Nutritional products company Herbalife Ltd. posted
adjusted quarterly profit that blew past expectations and raised its full-year
profit forecast, fueled by strong demand around the world.
Herbalife, the subject of a battle between hedge fund titans Carl Icahn and Bill
Ackman, said on April 29 that its net income was $118.9 million, or $1.10 per
share, in the first quarter, compared with $108.2 million, or 88 cents per
share, a year earlier.
Excluding a hit from the devaluation of Venezuela's currency and expenses for
defending the company from criticism by Mr. Ackman and other high-profile
investors, Herbalife earned $1.27 a share during the quarter - 20 cents more
than the average of analysts' estimates compiled by Thomson Reuters I/B/E/S.
Net sales rose 17 percent to $1.1 billion.
The Los Angeles-based company also raised its 2013 forecast for adjusted
earnings per share to a range of $4.60 to $4.80 from $4.45 to $4.65 previously.

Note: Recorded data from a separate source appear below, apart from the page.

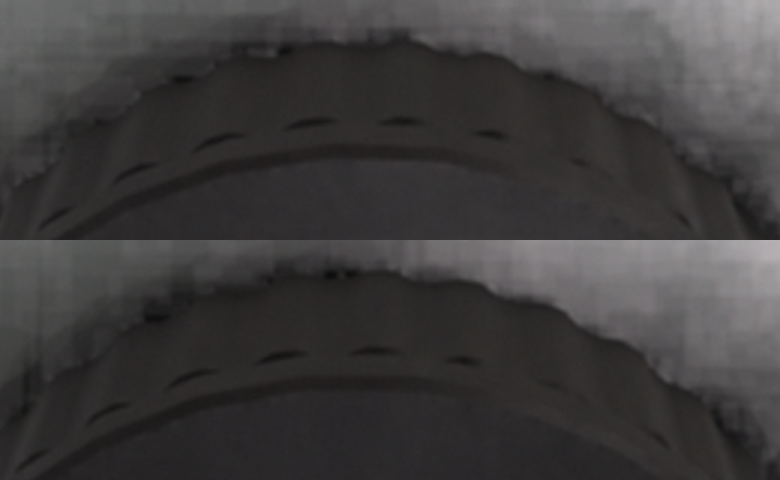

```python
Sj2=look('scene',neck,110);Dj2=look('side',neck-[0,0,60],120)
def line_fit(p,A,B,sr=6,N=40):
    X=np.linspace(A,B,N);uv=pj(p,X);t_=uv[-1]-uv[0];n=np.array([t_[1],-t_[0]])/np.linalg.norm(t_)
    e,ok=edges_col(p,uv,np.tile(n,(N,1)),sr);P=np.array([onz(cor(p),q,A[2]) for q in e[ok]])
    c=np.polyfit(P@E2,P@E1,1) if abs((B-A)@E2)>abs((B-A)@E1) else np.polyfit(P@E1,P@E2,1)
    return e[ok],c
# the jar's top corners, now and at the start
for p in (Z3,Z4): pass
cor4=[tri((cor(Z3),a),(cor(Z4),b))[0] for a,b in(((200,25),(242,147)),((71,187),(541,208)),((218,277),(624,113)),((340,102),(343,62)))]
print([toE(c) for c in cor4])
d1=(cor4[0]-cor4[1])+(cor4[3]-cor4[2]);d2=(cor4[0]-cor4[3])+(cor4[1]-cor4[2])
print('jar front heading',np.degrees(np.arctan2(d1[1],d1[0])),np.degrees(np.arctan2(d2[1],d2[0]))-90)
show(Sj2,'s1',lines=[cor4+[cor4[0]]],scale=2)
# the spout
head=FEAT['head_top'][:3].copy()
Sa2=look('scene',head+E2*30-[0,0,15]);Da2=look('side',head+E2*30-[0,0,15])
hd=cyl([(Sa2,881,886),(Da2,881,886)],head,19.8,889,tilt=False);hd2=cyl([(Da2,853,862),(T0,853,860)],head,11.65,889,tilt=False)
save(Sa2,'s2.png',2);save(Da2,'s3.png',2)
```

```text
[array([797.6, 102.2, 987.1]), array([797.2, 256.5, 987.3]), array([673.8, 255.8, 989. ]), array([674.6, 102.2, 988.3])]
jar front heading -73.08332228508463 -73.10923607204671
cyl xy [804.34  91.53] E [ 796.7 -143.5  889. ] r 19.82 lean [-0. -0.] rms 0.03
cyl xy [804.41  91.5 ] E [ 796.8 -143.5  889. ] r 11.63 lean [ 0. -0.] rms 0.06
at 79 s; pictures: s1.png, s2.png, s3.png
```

Herbalife is a "multi-level marketer" whose products are sold through a network
of independent individuals. Mr. Ackman, whose Pershing Square Capital has a $1
billion bet against the company, has called it "a pyramid scheme" and predicted
that its shares will eventually go to zero.

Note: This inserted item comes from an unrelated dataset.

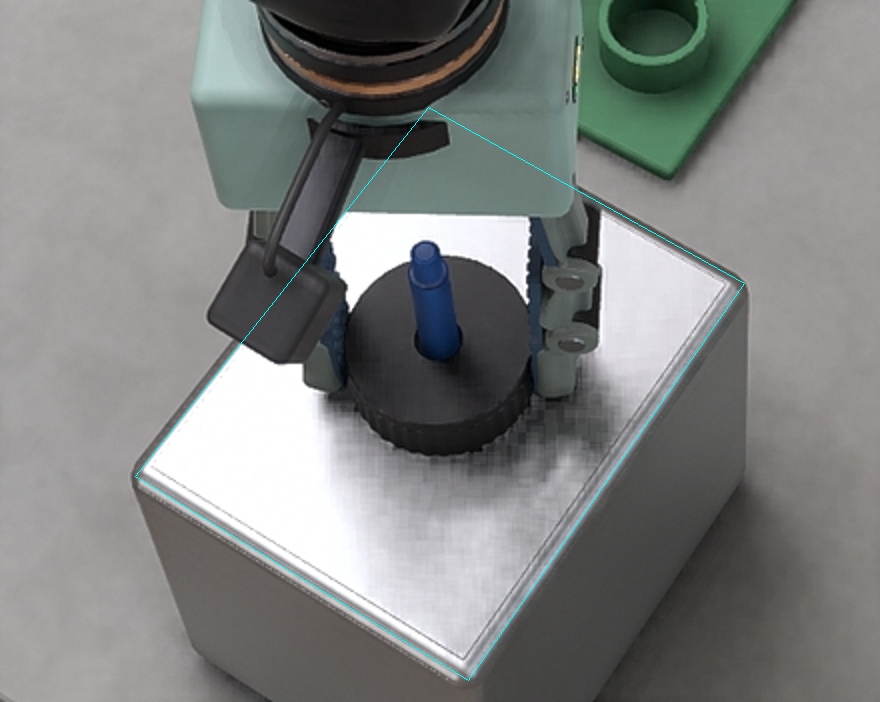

The company's shares tumbled following the disclosure of Mr. Ackman's short
position last year but then rebounded.
Mr. Icahn has since become a defender of the company, taking a stake in
Herbalife and putting two representatives - Jonathan Christodoro and Keith Cozza
- on the board.
It was later discovered that a senior KPMG auditor for Herbalife was leaking
non-public information about the company in exchange for money, forcing the firm
to resign from Herbalife's service. The company also disclosed in February that
its operations have been the subject of an inquiry by the U.S. Securities and
Exchange Commission's Division of Enforcement since late last year.
Shares in Herbalife, which closed 1.3 percent higher at $38.75, edged up 0.3
percent to $38.85 in extended trading.